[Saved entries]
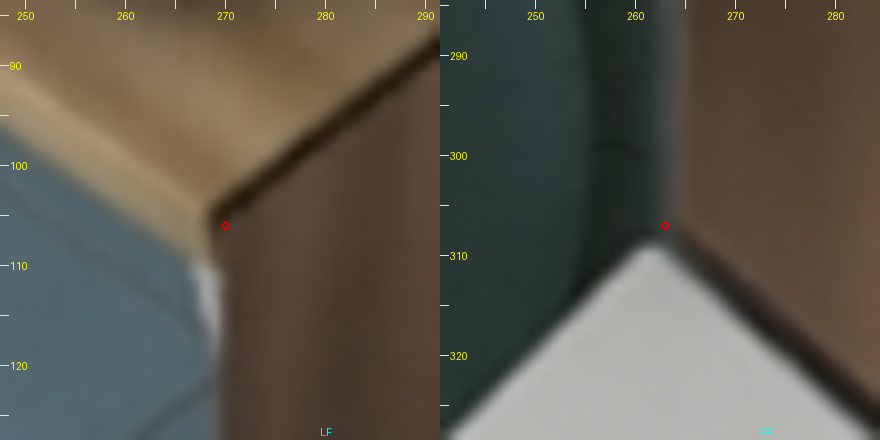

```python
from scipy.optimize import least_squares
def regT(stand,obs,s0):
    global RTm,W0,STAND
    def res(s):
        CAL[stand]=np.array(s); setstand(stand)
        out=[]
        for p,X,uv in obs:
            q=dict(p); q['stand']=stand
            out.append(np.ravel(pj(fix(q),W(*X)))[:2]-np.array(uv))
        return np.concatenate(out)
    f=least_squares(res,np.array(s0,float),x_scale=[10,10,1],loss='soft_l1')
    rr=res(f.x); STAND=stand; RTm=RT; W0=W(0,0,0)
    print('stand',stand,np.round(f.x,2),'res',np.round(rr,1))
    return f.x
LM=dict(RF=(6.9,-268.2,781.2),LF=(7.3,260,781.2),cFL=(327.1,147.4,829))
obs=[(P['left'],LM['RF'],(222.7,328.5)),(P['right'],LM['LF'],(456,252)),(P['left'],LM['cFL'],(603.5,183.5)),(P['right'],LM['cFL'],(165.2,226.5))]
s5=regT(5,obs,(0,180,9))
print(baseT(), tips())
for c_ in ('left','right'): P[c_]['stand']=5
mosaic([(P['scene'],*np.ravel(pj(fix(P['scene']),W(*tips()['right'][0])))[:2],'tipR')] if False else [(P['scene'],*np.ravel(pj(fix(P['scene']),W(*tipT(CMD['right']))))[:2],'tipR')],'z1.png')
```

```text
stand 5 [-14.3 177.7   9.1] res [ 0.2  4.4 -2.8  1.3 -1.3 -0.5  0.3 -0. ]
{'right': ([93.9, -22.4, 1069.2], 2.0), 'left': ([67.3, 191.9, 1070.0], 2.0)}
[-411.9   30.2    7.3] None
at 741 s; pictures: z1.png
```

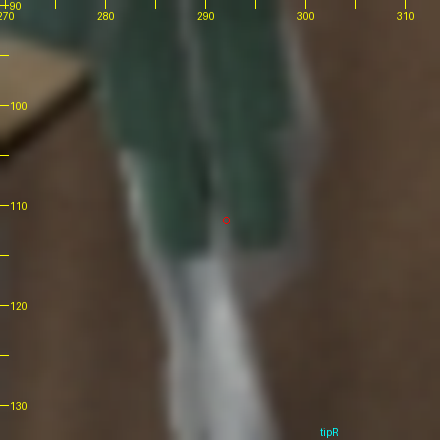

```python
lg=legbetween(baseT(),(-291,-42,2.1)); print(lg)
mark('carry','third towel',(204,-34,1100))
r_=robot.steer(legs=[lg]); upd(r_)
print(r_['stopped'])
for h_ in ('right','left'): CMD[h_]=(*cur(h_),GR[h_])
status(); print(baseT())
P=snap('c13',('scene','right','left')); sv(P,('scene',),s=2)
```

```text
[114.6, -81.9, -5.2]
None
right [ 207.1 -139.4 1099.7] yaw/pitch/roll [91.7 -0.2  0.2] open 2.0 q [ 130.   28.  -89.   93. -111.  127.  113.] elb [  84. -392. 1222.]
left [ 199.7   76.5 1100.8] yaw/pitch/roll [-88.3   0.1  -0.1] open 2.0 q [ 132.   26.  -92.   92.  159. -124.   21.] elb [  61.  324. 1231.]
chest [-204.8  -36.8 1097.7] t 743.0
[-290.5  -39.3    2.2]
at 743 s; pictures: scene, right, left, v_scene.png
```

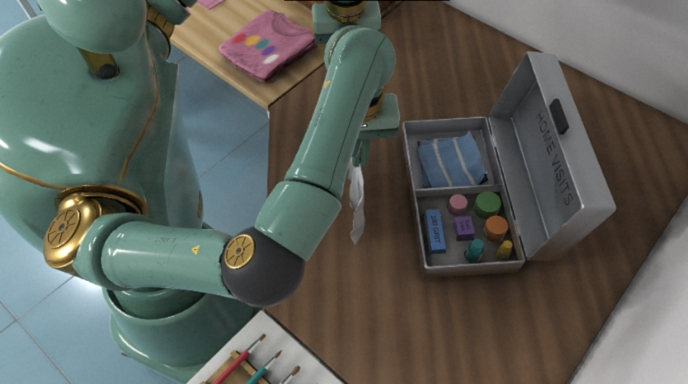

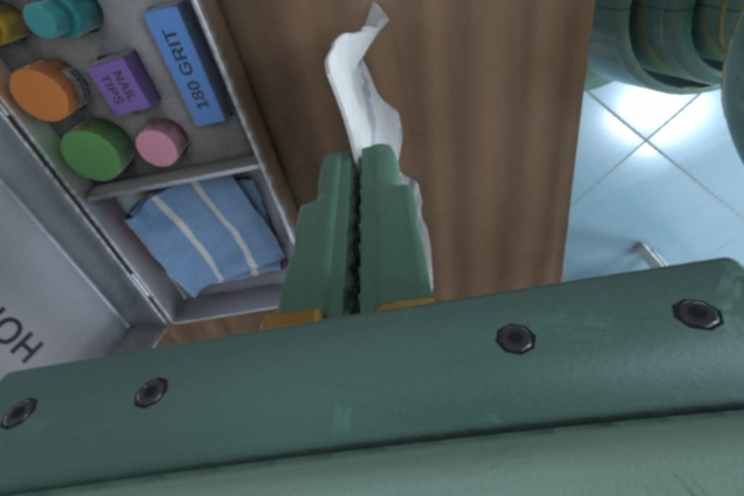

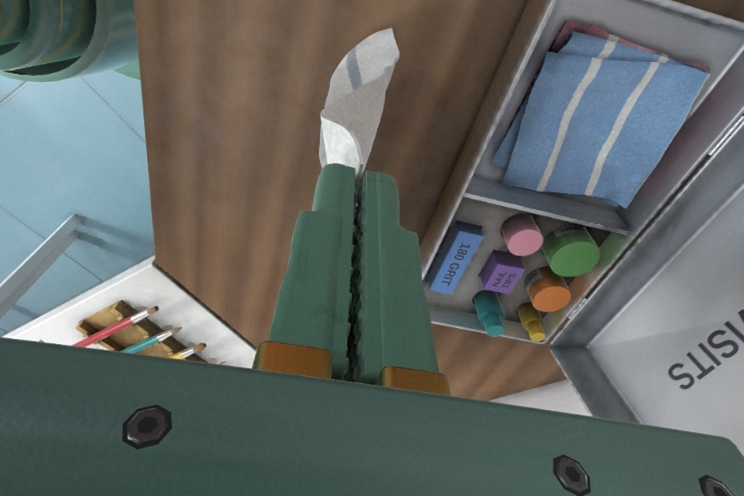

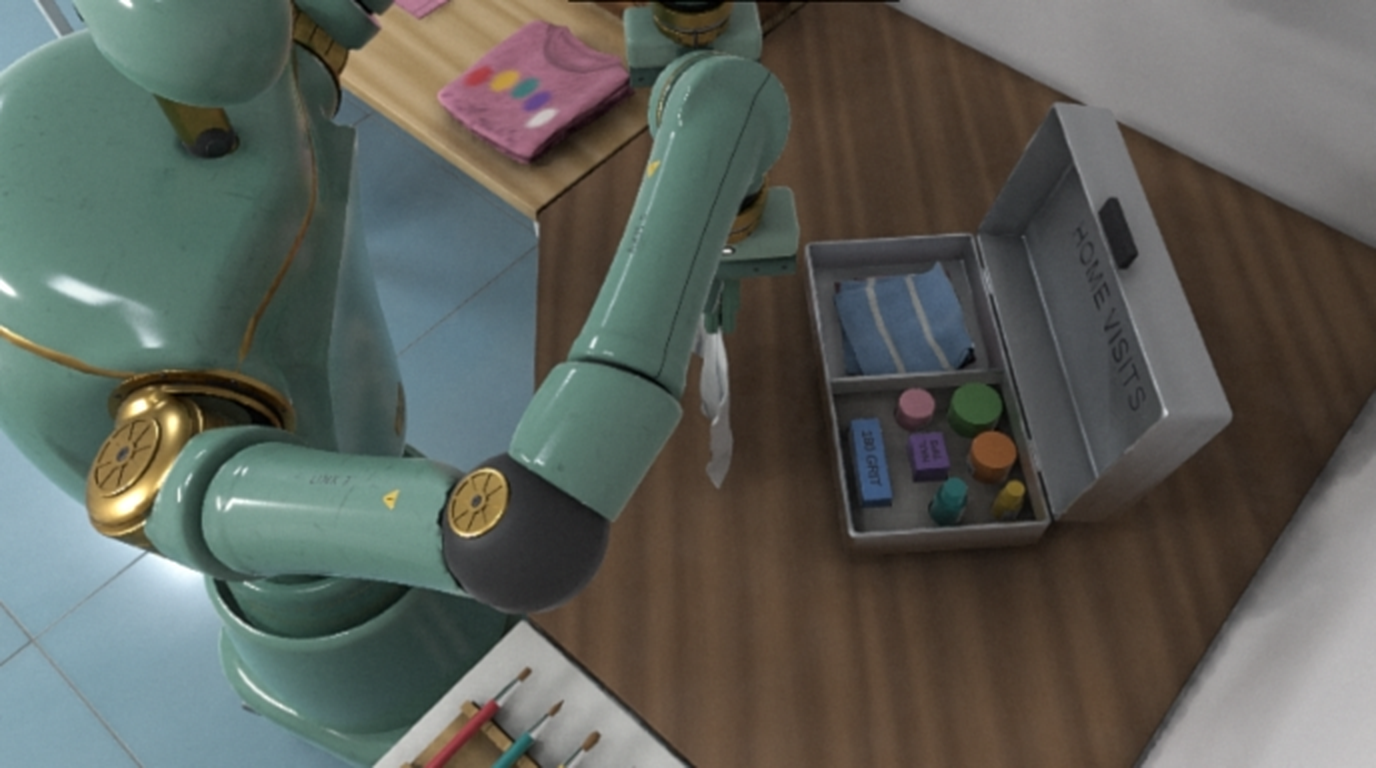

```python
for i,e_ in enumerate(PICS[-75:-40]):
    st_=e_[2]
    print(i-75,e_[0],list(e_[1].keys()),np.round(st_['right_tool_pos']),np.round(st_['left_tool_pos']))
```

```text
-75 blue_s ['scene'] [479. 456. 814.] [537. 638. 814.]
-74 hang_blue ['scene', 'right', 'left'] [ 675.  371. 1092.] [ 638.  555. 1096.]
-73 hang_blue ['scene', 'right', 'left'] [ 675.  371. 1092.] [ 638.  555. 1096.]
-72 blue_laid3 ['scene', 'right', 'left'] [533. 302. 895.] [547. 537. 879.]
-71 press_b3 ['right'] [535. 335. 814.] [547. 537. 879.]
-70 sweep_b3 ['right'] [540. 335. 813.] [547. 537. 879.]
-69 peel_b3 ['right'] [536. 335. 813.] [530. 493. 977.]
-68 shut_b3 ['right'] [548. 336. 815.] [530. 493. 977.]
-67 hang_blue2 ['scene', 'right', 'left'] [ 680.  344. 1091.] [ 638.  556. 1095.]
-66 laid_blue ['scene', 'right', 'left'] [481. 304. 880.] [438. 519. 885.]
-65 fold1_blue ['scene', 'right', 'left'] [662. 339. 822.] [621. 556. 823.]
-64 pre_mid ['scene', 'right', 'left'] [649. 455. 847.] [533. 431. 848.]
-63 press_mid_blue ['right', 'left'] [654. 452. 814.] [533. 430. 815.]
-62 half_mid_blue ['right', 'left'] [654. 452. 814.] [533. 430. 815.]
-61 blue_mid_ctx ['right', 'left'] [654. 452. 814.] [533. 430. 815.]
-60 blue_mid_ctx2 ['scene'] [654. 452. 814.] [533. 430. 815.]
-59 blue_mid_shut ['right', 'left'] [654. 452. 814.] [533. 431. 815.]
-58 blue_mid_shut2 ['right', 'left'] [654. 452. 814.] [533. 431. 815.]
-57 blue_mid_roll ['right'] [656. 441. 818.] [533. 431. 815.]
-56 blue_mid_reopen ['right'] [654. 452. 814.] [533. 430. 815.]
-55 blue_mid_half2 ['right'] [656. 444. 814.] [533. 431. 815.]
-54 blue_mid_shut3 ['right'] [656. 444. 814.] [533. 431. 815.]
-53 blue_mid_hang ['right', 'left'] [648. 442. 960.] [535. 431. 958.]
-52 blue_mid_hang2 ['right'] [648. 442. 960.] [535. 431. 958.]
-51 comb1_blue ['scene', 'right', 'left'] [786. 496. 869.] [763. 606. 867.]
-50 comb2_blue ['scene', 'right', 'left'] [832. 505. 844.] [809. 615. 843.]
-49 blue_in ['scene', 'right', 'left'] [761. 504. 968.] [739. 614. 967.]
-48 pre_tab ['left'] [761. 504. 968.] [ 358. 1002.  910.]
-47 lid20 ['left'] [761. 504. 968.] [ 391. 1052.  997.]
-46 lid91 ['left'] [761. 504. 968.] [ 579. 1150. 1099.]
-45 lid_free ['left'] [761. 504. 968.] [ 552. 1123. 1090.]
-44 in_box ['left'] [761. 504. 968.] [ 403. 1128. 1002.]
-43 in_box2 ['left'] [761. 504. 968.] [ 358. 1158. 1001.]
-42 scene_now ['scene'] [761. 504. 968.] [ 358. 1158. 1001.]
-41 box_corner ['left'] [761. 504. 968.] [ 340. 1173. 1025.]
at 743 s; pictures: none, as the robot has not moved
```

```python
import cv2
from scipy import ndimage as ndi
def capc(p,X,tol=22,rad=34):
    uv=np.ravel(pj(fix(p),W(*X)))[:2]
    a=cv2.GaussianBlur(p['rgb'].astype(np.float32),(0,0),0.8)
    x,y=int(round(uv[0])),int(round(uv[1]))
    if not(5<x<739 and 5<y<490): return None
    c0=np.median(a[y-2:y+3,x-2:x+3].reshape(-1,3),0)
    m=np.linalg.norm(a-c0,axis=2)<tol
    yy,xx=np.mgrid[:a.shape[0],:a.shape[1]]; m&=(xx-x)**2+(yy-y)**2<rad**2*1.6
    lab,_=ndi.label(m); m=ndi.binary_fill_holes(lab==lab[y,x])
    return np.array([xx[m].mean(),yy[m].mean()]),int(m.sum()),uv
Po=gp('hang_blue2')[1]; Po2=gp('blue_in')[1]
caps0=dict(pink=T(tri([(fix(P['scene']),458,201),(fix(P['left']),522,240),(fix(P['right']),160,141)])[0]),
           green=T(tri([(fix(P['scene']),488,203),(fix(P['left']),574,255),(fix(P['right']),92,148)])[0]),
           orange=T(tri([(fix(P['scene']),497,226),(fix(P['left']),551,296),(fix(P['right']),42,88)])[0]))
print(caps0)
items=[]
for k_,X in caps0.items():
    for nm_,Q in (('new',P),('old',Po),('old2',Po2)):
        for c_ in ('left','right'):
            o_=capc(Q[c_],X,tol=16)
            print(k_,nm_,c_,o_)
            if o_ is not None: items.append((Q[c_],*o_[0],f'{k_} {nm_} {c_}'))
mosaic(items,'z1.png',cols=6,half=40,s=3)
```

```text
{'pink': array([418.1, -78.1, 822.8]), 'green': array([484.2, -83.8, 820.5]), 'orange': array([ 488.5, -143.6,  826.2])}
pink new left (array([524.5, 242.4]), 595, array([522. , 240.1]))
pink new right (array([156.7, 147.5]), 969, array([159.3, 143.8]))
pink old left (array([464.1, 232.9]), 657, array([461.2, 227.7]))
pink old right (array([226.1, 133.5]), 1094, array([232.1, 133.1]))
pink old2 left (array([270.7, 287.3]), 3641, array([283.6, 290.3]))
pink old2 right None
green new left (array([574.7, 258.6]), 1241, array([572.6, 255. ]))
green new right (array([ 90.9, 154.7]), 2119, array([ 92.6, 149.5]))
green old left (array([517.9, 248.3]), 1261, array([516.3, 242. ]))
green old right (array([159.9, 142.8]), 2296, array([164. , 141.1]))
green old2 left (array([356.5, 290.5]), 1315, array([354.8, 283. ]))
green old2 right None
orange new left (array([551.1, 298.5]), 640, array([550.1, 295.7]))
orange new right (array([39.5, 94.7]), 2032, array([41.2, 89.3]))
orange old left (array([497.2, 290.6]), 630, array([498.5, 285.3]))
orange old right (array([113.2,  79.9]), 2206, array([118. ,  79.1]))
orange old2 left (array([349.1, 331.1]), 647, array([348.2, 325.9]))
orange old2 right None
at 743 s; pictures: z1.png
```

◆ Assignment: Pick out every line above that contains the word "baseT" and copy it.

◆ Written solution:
print(baseT(), tips())
lg=legbetween(baseT(),(-291,-42,2.1)); print(lg)
status(); print(baseT())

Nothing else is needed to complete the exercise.